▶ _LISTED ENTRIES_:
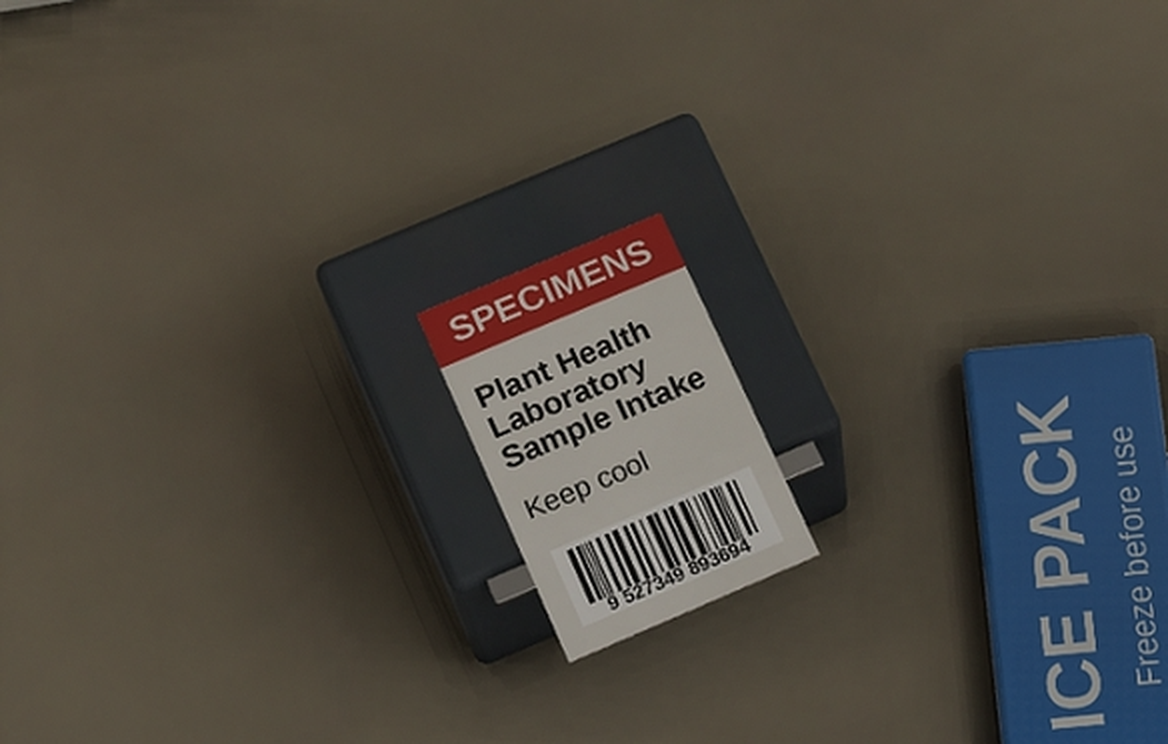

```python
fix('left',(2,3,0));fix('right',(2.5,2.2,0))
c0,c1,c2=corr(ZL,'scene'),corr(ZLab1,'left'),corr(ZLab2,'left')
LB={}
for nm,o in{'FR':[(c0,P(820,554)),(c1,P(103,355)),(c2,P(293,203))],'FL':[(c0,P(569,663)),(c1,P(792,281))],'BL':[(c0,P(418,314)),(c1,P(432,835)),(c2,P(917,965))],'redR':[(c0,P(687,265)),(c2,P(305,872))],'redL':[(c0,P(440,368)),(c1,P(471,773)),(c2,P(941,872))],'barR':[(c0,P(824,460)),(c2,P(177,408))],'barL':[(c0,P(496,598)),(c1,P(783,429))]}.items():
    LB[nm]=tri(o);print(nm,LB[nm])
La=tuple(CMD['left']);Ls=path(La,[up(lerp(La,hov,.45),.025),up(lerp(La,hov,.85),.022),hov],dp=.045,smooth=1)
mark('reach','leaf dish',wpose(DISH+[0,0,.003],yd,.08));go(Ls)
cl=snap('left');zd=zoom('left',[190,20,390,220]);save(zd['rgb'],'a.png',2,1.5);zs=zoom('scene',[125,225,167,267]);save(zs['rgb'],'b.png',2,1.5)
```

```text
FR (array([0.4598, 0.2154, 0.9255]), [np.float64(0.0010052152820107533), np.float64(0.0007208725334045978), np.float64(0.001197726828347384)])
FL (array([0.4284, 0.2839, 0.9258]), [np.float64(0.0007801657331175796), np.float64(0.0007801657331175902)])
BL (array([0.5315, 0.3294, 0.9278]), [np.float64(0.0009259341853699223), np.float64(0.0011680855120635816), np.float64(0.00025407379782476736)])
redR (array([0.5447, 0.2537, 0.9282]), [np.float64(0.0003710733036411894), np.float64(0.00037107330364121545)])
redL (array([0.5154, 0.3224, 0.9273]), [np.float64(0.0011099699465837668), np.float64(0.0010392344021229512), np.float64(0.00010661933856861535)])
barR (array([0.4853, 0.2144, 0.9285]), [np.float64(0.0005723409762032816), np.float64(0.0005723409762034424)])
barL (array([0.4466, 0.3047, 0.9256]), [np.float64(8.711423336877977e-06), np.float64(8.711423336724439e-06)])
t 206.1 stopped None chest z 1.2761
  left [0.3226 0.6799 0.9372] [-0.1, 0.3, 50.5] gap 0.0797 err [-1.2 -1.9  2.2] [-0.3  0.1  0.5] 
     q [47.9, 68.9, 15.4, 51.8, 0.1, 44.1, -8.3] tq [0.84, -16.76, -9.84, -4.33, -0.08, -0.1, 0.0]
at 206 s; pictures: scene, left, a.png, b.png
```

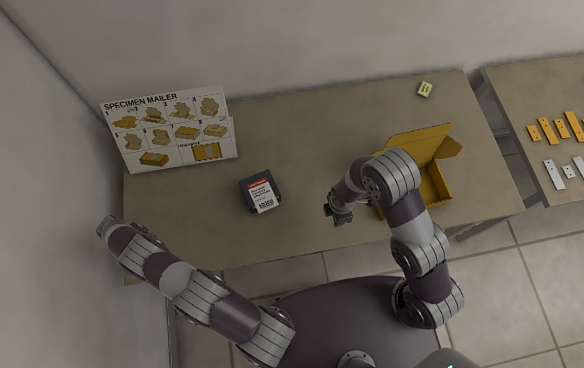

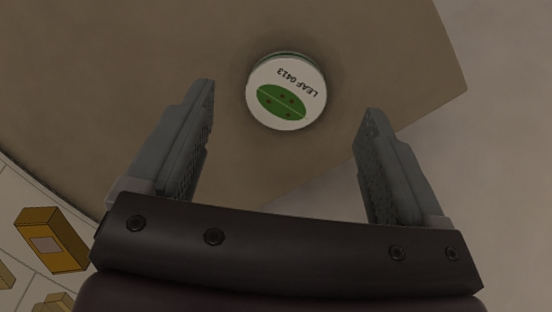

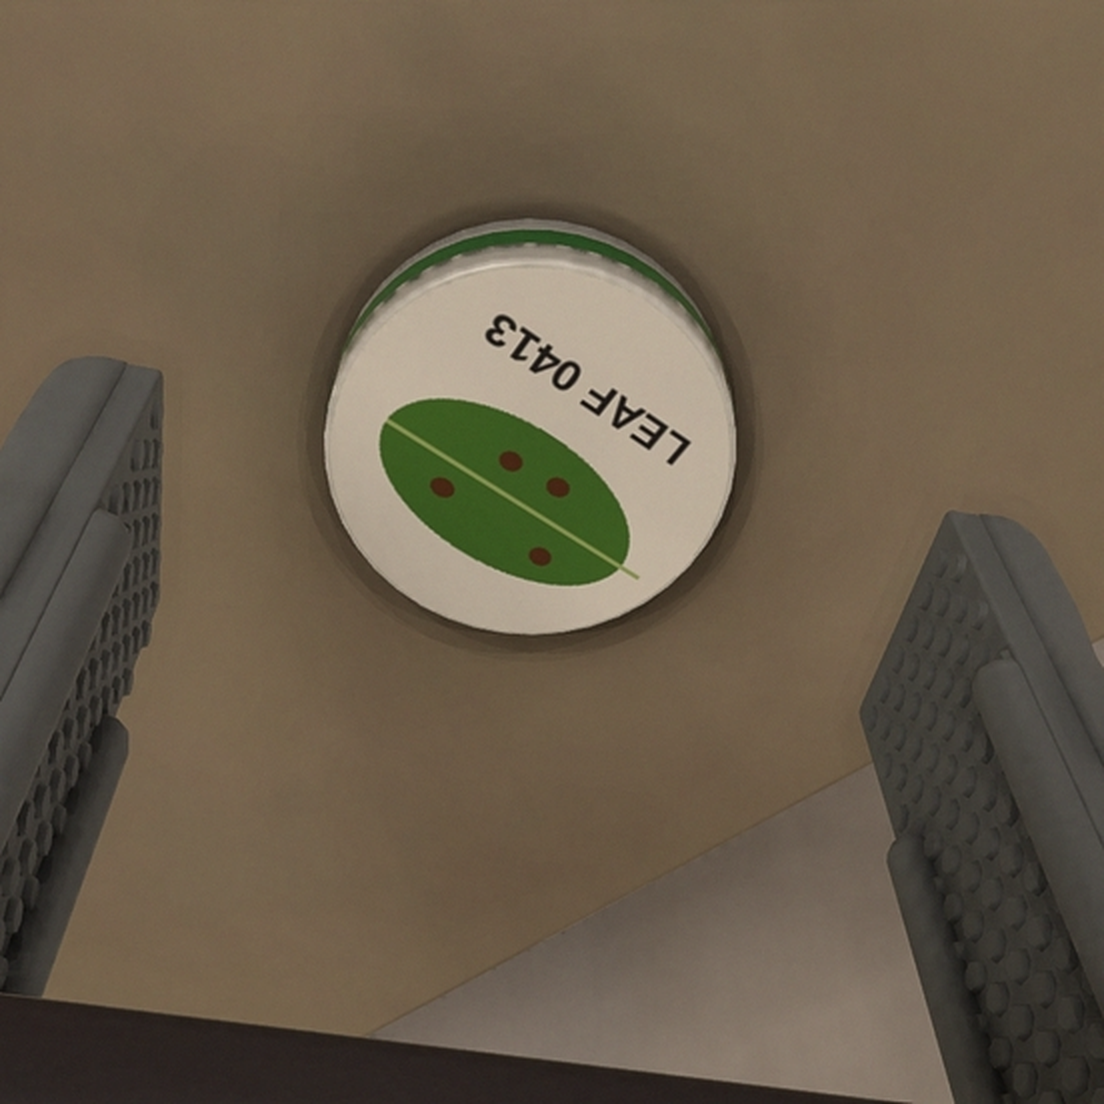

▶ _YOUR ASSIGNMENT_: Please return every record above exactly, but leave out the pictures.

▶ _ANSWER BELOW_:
```python
fix('left',(2,3,0));fix('right',(2.5,2.2,0))
c0,c1,c2=corr(ZL,'scene'),corr(ZLab1,'left'),corr(ZLab2,'left')
LB={}
for nm,o in{'FR':[(c0,P(820,554)),(c1,P(103,355)),(c2,P(293,203))],'FL':[(c0,P(569,663)),(c1,P(792,281))],'BL':[(c0,P(418,314)),(c1,P(432,835)),(c2,P(917,965))],'redR':[(c0,P(687,265)),(c2,P(305,872))],'redL':[(c0,P(440,368)),(c1,P(471,773)),(c2,P(941,872))],'barR':[(c0,P(824,460)),(c2,P(177,408))],'barL':[(c0,P(496,598)),(c1,P(783,429))]}.items():
    LB[nm]=tri(o);print(nm,LB[nm])
La=tuple(CMD['left']);Ls=path(La,[up(lerp(La,hov,.45),.025),up(lerp(La,hov,.85),.022),hov],dp=.045,smooth=1)
mark('reach','leaf dish',wpose(DISH+[0,0,.003],yd,.08));go(Ls)
cl=snap('left');zd=zoom('left',[190,20,390,220]);save(zd['rgb'],'a.png',2,1.5);zs=zoom('scene',[125,225,167,267]);save(zs['rgb'],'b.png',2,1.5)
```

```text
FR (array([0.4598, 0.2154, 0.9255]), [np.float64(0.0010052152820107533), np.float64(0.0007208725334045978), np.float64(0.001197726828347384)])
FL (array([0.4284, 0.2839, 0.9258]), [np.float64(0.0007801657331175796), np.float64(0.0007801657331175902)])
BL (array([0.5315, 0.3294, 0.9278]), [np.float64(0.0009259341853699223), np.float64(0.0011680855120635816), np.float64(0.00025407379782476736)])
redR (array([0.5447, 0.2537, 0.9282]), [np.float64(0.0003710733036411894), np.float64(0.00037107330364121545)])
redL (array([0.5154, 0.3224, 0.9273]), [np.float64(0.0011099699465837668), np.float64(0.0010392344021229512), np.float64(0.00010661933856861535)])
barR (array([0.4853, 0.2144, 0.9285]), [np.float64(0.0005723409762032816), np.float64(0.0005723409762034424)])
barL (array([0.4466, 0.3047, 0.9256]), [np.float64(8.711423336877977e-06), np.float64(8.711423336724439e-06)])
t 206.1 stopped None chest z 1.2761
  left [0.3226 0.6799 0.9372] [-0.1, 0.3, 50.5] gap 0.0797 err [-1.2 -1.9  2.2] [-0.3  0.1  0.5] 
     q [47.9, 68.9, 15.4, 51.8, 0.1, 44.1, -8.3] tq [0.84, -16.76, -9.84, -4.33, -0.08, -0.1, 0.0]
at 206 s; pictures: scene, left, a.png, b.png
```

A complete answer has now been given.